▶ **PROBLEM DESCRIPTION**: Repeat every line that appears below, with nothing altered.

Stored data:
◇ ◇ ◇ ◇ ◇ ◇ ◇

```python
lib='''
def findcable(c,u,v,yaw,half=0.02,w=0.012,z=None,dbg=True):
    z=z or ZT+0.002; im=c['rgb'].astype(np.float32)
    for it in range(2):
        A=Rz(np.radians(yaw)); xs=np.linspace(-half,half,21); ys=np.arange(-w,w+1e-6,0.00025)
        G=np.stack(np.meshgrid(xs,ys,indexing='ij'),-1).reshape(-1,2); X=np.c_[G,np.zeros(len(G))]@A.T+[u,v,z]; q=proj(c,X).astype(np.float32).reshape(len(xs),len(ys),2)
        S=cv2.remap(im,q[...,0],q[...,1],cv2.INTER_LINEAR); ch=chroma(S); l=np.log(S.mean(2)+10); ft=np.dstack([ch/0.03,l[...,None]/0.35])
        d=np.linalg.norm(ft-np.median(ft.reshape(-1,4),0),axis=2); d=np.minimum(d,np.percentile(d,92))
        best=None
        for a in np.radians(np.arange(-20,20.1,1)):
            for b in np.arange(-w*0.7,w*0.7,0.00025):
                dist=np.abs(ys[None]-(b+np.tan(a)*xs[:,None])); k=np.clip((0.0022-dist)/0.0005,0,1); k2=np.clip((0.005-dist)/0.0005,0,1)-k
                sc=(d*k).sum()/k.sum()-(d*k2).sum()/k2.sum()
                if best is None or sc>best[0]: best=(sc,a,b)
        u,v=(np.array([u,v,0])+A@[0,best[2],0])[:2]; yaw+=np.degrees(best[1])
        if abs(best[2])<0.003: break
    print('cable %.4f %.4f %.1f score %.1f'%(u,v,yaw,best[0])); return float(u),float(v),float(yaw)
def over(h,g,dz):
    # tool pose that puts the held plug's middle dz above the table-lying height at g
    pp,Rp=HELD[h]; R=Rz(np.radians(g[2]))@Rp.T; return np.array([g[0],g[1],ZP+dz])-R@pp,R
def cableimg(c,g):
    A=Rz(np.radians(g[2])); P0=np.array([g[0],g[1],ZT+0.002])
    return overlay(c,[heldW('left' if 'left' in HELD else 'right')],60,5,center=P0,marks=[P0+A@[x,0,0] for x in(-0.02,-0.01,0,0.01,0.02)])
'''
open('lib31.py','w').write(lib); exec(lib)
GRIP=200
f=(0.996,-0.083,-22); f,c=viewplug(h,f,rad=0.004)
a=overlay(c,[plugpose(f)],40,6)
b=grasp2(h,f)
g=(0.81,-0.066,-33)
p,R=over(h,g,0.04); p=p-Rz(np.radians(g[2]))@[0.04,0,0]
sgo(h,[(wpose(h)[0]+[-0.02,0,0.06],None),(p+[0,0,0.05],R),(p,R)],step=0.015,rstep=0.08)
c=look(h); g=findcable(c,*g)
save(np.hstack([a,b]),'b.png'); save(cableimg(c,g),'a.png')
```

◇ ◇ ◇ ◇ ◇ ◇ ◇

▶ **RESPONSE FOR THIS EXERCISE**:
```python
lib='''
def findcable(c,u,v,yaw,half=0.02,w=0.012,z=None,dbg=True):
    z=z or ZT+0.002; im=c['rgb'].astype(np.float32)
    for it in range(2):
        A=Rz(np.radians(yaw)); xs=np.linspace(-half,half,21); ys=np.arange(-w,w+1e-6,0.00025)
        G=np.stack(np.meshgrid(xs,ys,indexing='ij'),-1).reshape(-1,2); X=np.c_[G,np.zeros(len(G))]@A.T+[u,v,z]; q=proj(c,X).astype(np.float32).reshape(len(xs),len(ys),2)
        S=cv2.remap(im,q[...,0],q[...,1],cv2.INTER_LINEAR); ch=chroma(S); l=np.log(S.mean(2)+10); ft=np.dstack([ch/0.03,l[...,None]/0.35])
        d=np.linalg.norm(ft-np.median(ft.reshape(-1,4),0),axis=2); d=np.minimum(d,np.percentile(d,92))
        best=None
        for a in np.radians(np.arange(-20,20.1,1)):
            for b in np.arange(-w*0.7,w*0.7,0.00025):
                dist=np.abs(ys[None]-(b+np.tan(a)*xs[:,None])); k=np.clip((0.0022-dist)/0.0005,0,1); k2=np.clip((0.005-dist)/0.0005,0,1)-k
                sc=(d*k).sum()/k.sum()-(d*k2).sum()/k2.sum()
                if best is None or sc>best[0]: best=(sc,a,b)
        u,v=(np.array([u,v,0])+A@[0,best[2],0])[:2]; yaw+=np.degrees(best[1])
        if abs(best[2])<0.003: break
    print('cable %.4f %.4f %.1f score %.1f'%(u,v,yaw,best[0])); return float(u),float(v),float(yaw)
def over(h,g,dz):
    # tool pose that puts the held plug's middle dz above the table-lying height at g
    pp,Rp=HELD[h]; R=Rz(np.radians(g[2]))@Rp.T; return np.array([g[0],g[1],ZP+dz])-R@pp,R
def cableimg(c,g):
    A=Rz(np.radians(g[2])); P0=np.array([g[0],g[1],ZT+0.002])
    return overlay(c,[heldW('left' if 'left' in HELD else 'right')],60,5,center=P0,marks=[P0+A@[x,0,0] for x in(-0.02,-0.01,0,0.01,0.02)])
'''
open('lib31.py','w').write(lib); exec(lib)
GRIP=200
f=(0.996,-0.083,-22); f,c=viewplug(h,f,rad=0.004)
a=overlay(c,[plugpose(f)],40,6)
b=grasp2(h,f)
g=(0.81,-0.066,-33)
p,R=over(h,g,0.04); p=p-Rz(np.radians(g[2]))@[0.04,0,0]
sgo(h,[(wpose(h)[0]+[-0.02,0,0.06],None),(p+[0,0,0.05],R),(p,R)],step=0.015,rstep=0.08)
c=look(h); g=findcable(c,*g)
save(np.hstack([a,b]),'b.png'); save(cableimg(c,g),'a.png')
```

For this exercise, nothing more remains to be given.